Active Directory SQL Authentication and the Scan Engine Service

Problem

At install, the iQSonar Scan Engine service is always configured to run as the Local System account.

When the user specifies Windows Authentication for SQL Server during the installation process, the following is what happens.

  1. The Windows credentials (username, domain and password) are encrypted and written to the app.config file.
  2. When the service starts, if these additional settings are present in the app.config file it extracts the values and impersonates that user.
  3. If the impersonation attempt fails or subsequently stops – which we have seen a couple of times – the error will be caught, written to the service log and the service will continue on it’s merry way.
  4. The service will not be able to connect to the database after this (to pick up jobs etc..) because the Local System account – which the service is now running as – will not have permission.

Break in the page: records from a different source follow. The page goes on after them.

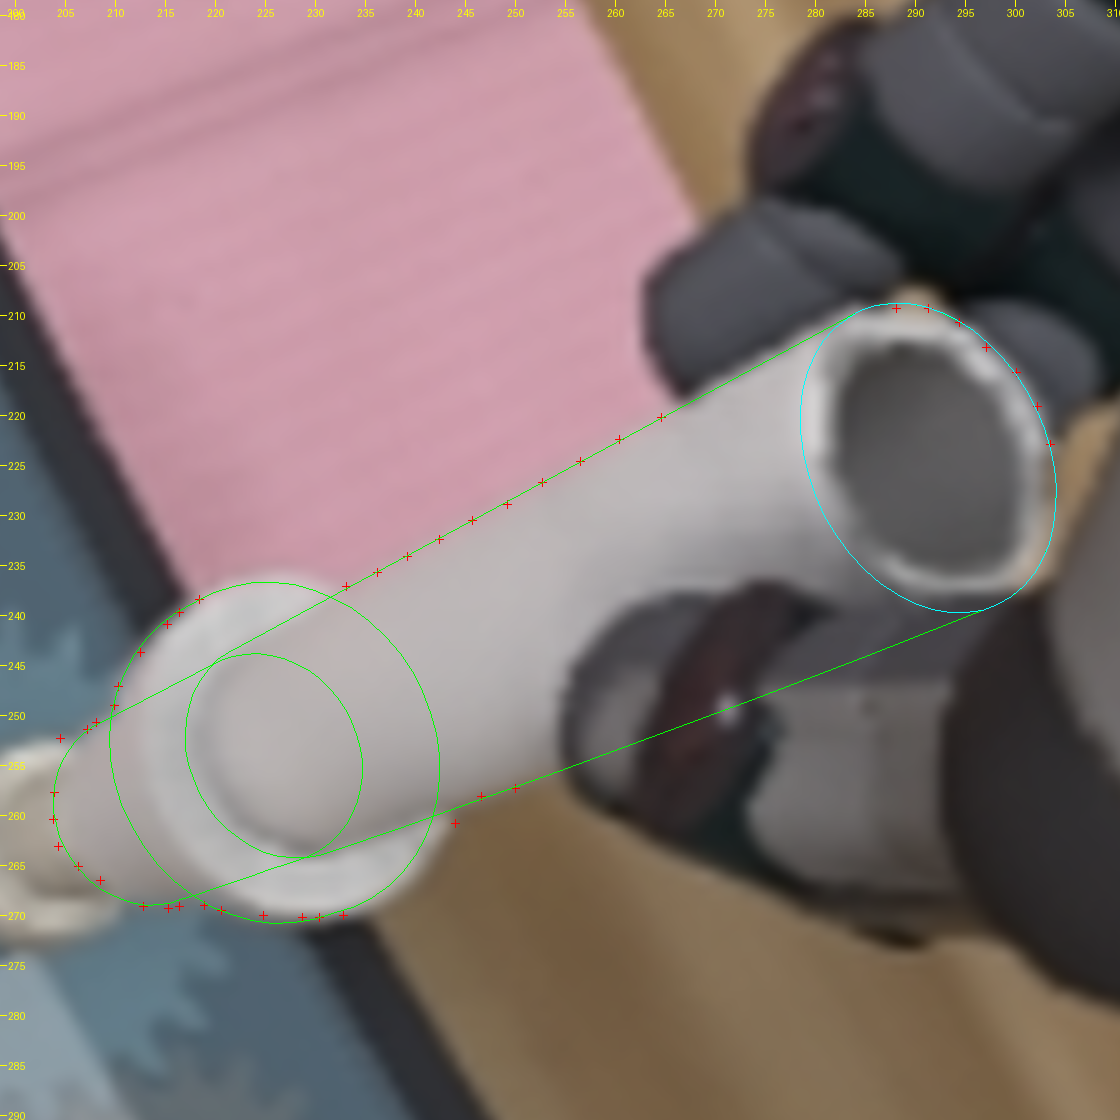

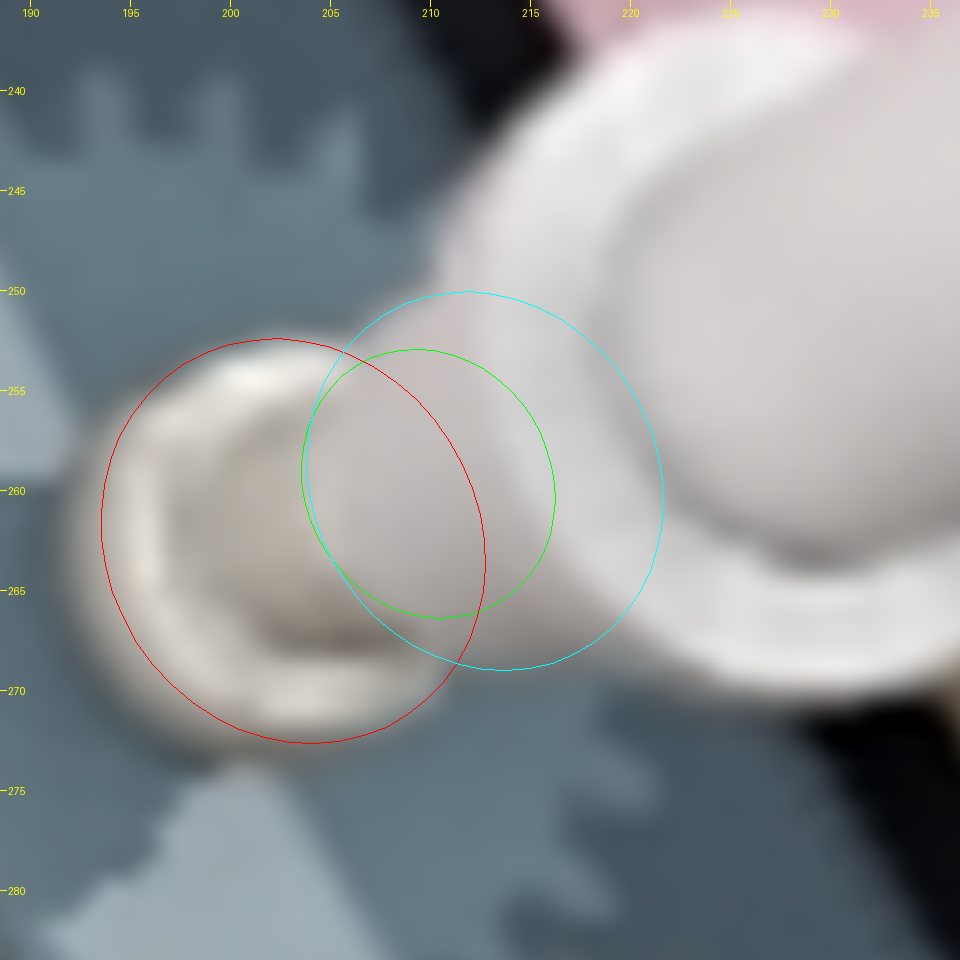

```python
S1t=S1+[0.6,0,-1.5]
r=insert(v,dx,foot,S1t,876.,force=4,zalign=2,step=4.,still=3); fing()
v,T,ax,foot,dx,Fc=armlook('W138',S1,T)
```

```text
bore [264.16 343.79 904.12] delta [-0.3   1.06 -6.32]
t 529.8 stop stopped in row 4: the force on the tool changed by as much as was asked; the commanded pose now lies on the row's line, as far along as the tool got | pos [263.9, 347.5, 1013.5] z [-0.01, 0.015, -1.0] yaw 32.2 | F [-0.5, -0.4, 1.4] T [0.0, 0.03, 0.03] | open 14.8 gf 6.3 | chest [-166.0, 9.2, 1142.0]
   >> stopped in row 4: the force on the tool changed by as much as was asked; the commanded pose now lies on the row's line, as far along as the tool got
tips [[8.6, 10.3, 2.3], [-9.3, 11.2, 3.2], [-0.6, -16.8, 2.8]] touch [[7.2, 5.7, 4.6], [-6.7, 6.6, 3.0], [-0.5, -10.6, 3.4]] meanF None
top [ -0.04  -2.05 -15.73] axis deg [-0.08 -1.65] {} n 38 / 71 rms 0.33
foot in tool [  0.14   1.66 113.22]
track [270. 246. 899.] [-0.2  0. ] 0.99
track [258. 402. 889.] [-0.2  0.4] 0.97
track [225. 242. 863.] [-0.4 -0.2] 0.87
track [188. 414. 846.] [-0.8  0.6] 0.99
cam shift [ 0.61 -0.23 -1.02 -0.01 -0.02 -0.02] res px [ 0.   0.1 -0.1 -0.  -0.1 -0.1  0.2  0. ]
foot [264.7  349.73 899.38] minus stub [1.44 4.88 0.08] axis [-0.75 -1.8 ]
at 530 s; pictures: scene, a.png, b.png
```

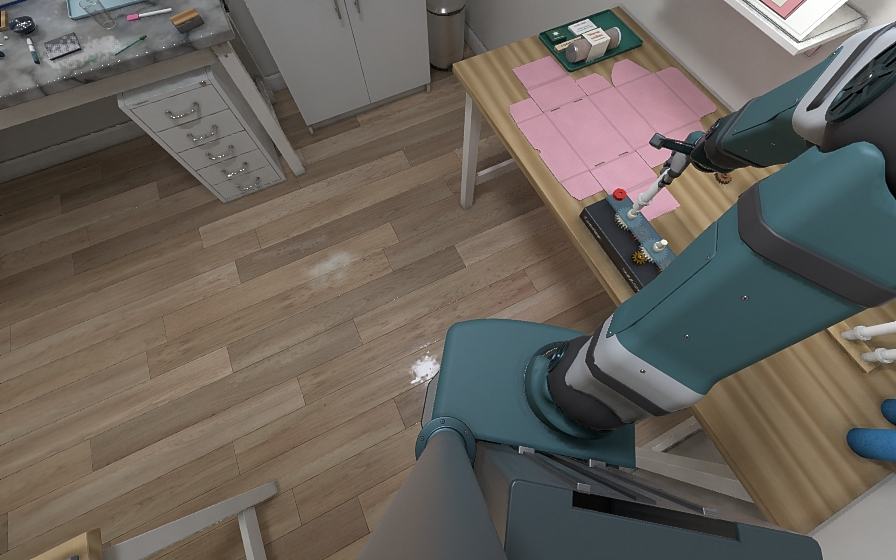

What all this means is, if the customer uses Windows Authentication,  even though the service appears to be up and running, it could be dead inside (like Nicholas Cage).  To be sure the service is running – check the Server State in the database using the following query.

select s. ServerId, s.Hostname, ss.Name as State
  from config.t_Server s
inner join config.t_ServerState ss on ss.ServerStateID = s.ServerID

If the service is listed as Stopped in the database, restarting the service may resolve the issue. However, you should also check the service log and event viewer for a clue as to what caused the issue – we can’t simply attribute it to the customer’s environment.

Solution


  • If authentication fails on service start it will be caught, handled, written to the log and the service will fail to start. 
  • If impersonation stops working after start up, that’s when the lights are on but there is nobody home.